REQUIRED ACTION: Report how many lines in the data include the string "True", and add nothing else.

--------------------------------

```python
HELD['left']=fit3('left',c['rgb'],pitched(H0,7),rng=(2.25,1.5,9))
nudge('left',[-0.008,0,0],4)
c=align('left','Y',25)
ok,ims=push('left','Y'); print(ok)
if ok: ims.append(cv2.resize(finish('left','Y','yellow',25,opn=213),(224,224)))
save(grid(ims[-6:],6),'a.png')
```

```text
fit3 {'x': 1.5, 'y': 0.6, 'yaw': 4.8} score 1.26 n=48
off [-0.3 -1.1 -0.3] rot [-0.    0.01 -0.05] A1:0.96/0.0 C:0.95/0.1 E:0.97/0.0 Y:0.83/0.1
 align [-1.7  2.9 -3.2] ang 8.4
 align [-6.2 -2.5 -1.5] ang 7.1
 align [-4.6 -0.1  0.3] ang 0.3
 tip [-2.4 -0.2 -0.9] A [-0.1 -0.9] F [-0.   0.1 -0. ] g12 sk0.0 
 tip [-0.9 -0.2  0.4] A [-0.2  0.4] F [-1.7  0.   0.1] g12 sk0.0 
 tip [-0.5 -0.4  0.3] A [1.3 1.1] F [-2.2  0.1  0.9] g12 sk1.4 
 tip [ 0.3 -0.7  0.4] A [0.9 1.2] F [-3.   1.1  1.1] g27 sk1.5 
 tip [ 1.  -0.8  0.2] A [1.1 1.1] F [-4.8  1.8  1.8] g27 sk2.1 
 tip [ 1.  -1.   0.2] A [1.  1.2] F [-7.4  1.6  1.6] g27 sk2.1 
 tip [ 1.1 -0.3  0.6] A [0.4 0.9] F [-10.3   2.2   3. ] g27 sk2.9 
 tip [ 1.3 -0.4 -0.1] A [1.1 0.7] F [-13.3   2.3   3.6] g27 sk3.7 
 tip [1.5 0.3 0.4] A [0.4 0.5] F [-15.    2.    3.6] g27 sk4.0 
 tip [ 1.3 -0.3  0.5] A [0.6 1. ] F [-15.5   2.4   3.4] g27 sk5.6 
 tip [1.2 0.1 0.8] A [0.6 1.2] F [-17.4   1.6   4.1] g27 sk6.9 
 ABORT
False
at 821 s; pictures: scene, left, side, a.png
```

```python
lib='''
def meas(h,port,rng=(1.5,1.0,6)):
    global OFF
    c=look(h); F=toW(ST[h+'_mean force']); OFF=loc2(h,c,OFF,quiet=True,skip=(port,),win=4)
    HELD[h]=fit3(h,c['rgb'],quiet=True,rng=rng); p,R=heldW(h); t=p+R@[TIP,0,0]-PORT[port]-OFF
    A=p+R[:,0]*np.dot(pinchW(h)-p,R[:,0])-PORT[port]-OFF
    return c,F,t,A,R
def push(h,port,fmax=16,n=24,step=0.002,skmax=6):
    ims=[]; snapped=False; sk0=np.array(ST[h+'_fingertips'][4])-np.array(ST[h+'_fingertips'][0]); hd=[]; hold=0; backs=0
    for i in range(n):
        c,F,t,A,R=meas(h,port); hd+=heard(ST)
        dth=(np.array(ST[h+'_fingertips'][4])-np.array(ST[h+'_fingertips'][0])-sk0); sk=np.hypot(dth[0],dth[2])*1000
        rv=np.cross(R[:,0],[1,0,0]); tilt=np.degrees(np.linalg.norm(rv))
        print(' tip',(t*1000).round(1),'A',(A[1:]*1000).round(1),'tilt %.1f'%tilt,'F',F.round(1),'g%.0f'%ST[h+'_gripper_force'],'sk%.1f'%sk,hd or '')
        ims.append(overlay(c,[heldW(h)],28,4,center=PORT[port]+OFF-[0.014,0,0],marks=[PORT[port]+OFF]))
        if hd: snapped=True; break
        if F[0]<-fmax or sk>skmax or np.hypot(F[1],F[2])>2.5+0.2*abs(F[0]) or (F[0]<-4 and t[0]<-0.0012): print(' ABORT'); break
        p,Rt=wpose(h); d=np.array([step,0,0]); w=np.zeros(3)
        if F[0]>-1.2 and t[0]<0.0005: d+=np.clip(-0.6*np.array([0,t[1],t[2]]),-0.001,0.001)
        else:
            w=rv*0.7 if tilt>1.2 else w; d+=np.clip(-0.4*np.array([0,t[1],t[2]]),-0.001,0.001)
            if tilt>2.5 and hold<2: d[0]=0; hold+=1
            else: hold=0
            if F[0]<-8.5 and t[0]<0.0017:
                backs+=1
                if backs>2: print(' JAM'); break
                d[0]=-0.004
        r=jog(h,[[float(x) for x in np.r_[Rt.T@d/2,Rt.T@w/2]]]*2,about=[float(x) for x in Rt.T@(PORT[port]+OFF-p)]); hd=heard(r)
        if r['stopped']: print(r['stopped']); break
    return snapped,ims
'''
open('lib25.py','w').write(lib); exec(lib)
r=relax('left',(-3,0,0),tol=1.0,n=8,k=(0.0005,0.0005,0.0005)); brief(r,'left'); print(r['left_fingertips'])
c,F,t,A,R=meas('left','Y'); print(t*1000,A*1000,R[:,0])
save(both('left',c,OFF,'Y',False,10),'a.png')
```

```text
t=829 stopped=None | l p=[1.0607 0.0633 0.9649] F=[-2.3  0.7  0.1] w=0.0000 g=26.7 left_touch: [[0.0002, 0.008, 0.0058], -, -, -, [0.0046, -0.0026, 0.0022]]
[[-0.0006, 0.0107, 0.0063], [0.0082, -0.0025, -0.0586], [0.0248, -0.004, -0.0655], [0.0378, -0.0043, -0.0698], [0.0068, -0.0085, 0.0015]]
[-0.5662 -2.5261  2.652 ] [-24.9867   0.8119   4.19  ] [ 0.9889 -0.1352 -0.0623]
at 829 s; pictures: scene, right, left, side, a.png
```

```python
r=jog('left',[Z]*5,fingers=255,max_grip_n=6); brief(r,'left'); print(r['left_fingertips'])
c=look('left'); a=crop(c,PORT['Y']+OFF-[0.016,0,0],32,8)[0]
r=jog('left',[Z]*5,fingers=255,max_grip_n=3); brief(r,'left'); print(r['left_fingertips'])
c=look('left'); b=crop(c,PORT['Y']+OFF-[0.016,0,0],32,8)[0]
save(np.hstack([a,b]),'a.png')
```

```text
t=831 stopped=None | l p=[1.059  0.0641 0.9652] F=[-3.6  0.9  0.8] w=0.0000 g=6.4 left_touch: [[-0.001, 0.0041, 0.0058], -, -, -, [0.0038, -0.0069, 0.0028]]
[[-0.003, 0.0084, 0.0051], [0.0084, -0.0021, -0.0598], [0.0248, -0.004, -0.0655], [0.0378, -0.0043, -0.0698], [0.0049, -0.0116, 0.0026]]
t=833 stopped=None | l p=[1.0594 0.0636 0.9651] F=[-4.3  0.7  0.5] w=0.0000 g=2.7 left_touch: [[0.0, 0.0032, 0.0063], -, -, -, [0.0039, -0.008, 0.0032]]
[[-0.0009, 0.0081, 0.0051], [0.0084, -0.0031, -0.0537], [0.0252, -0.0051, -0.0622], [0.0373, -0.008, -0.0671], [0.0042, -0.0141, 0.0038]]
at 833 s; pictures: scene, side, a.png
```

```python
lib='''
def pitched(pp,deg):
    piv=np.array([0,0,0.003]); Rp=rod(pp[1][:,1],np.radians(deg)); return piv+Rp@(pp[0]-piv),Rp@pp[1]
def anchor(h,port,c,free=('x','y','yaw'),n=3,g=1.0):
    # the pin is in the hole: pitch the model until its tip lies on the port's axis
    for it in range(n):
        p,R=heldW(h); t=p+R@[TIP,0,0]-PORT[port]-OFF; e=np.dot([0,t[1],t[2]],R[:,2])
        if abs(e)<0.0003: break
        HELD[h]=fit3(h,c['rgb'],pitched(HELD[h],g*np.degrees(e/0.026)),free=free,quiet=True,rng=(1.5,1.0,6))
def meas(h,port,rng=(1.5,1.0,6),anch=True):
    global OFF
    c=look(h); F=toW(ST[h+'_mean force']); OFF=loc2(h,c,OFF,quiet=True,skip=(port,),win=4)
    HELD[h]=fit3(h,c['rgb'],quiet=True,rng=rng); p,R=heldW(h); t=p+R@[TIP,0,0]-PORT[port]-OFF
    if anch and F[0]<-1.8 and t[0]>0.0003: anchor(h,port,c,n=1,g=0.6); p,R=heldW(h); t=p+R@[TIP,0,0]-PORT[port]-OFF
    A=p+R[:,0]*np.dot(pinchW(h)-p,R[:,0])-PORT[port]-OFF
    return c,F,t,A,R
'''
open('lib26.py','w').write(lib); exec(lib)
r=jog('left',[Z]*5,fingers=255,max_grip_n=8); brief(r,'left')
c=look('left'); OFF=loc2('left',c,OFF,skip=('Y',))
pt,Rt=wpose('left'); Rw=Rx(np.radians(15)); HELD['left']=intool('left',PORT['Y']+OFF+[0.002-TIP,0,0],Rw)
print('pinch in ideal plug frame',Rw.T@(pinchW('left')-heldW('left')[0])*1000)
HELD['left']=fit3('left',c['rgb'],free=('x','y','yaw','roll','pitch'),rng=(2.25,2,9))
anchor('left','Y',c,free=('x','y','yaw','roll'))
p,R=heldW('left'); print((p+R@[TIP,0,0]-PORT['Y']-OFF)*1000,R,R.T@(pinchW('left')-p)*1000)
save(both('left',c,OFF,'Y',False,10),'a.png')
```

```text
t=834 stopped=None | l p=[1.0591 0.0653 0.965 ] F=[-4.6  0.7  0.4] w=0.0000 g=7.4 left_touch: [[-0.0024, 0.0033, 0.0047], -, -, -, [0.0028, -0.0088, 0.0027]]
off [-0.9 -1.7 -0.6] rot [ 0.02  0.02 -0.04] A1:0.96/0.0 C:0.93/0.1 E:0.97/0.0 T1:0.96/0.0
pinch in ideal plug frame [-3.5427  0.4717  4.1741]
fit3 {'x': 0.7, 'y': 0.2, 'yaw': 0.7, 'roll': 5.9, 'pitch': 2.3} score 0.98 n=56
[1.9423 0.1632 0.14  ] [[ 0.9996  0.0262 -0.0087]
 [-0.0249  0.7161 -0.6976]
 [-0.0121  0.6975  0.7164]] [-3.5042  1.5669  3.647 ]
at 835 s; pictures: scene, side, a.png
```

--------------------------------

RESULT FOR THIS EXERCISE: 7